Seven

Dear Cunt,

How easy it is to lose yourself in the hurricane of thoughts, how easy it is to convince yourself you have what it takes. And how easy it is to be in bed at night, staring at the darkness and pretend you’re good at what you do. All those people who trust you’ll do well, all those people who have faith in you, as if you were what they worked their entire life for. You are. You are the single most disappointing thing they have ever made. The disappointment you bring them, along with the shattered hopes and dreams hurt you more than your own disappointment. And you lie your way out of it, as much as you can. You lie and convince yourself you’ll be okay one day.

And then that darkness finds you again and suddenly it’s not comforting anymore, it’s not embracing you warmly to hide you from pain. It is the pain. It’s the monster you have to fight every time you go to bed. Your breathing’s quicker and your chest hurts. You know you’re having a panic attack and you try to contain it, but it hurts so much. And then you cry.

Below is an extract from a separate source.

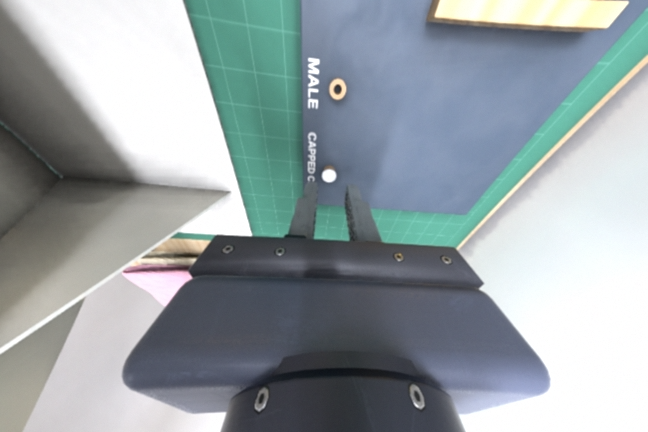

I hope you’d believe me and all those voices that scream in your head telling you that you mean nothing. Nothing to no one. Such a waste of air, food and space. You lack what it means to be a human being. All the people around you admit their flaws and where they went wrong and how they could change. Then there’s you. Alone and still lying to yourself about what you mean and what you can do.

But please, don’t find that razor. I don’t think I say this often enough, I don’t think I emphasise just how important it is to stay alive. For me, of course; and for the sole purpose of these letters. I could never find someone as rabidly idiotic and flawed and failing as you to write to. I could never find someone nearly as desperate and pathetic. I love you for that.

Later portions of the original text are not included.